The Peterborough Examiner

Small biz owners once bitten, twice shy

- — Postmedia Network

Finance minister Bill Morneau has a strange way of going about damage control. “Trust me, you’ll be fine!” is the message he’s selling small business owners who have mobilized against the Liberals’ proposed changes to the tax rules.

The government is attacking the legal ways mom and pop businesses, family doctors and other profession­als use to lower tax rates — income splitting with family members, sheltering investment income within corporatio­ns and claiming regular business income as capital gains, which carry lower tax rates.

Understand­ably, small businesses across the country are incensed. The Liberals are using loaded language like “loopholes” to suggest small business people are tax cheats.

Meanwhile, Statistics Can reports, small businesses account for almost 90 per cent of new job creation in this country, and employ about 70 per cent of private sector employees.

Hiking their taxes may have broad economic repercussi­ons.

Morneau appeared on the CTV Sunday morning program Question Period and brushed aside concerns, stating that folks making less than $73,000 a year won’t be impacted at all by the changes.

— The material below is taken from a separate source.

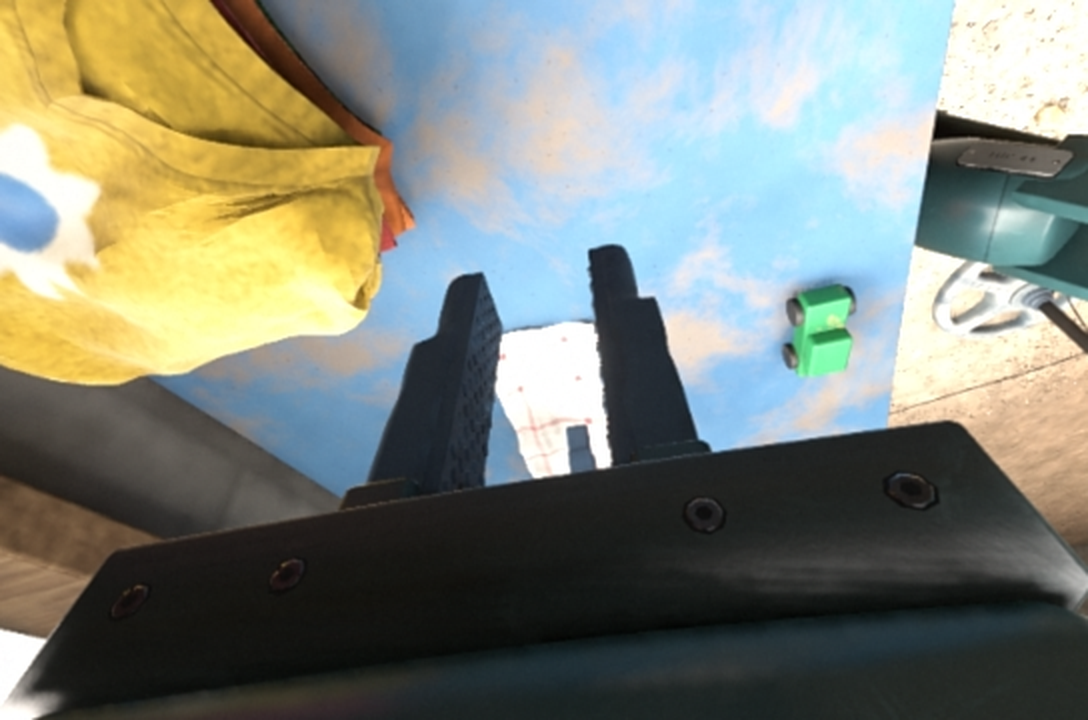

He’s also stressed that only business owners making more than $150,000 or who have money left in their accounts after maxing out their RRSPs and TFSAs will feel the effects of his “tax fairness” plan.

None of this is as assuring as Morneau seems to think it is. Small business owners in this country should be forgiven if they’re skeptical. They’re likely feeling once bitten, twice shy.

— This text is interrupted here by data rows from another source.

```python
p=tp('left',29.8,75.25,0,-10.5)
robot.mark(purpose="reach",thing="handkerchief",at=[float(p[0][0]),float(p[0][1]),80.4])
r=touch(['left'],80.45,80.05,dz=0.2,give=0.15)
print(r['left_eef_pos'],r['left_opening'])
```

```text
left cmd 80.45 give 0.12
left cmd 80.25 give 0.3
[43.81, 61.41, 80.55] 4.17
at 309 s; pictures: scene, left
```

After all, the Liberals campaigned on dropping the small business tax rate down to nine per cent. Yet in the 2016 budget, they broke that promise, keeping it at 10.5 per cent for the foreseeabl­e future.

All they’ve got is Morneau’s word that these tax changes won’t affect lower earning small businesses, yet the Liberals have proven their word — at least on financial matters — isn’t worth much these days.

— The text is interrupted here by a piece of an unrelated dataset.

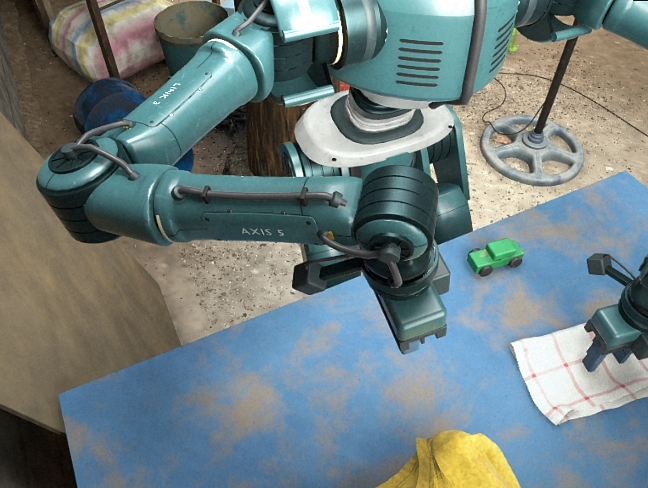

Canadians believe individual­s and corporatio­ns should pay their fair share. That is not in dispute. But that doesn’t mean they want more wealth distributi­on.

We should be celebratin­g people’s success, not punishing them. Is there some sort of moral imperative to target people making more than $150,000?

Right now, very little of this makes sense to Canadian business owners. Morneau and Trudeau need to do a whole lot more to explain these changes.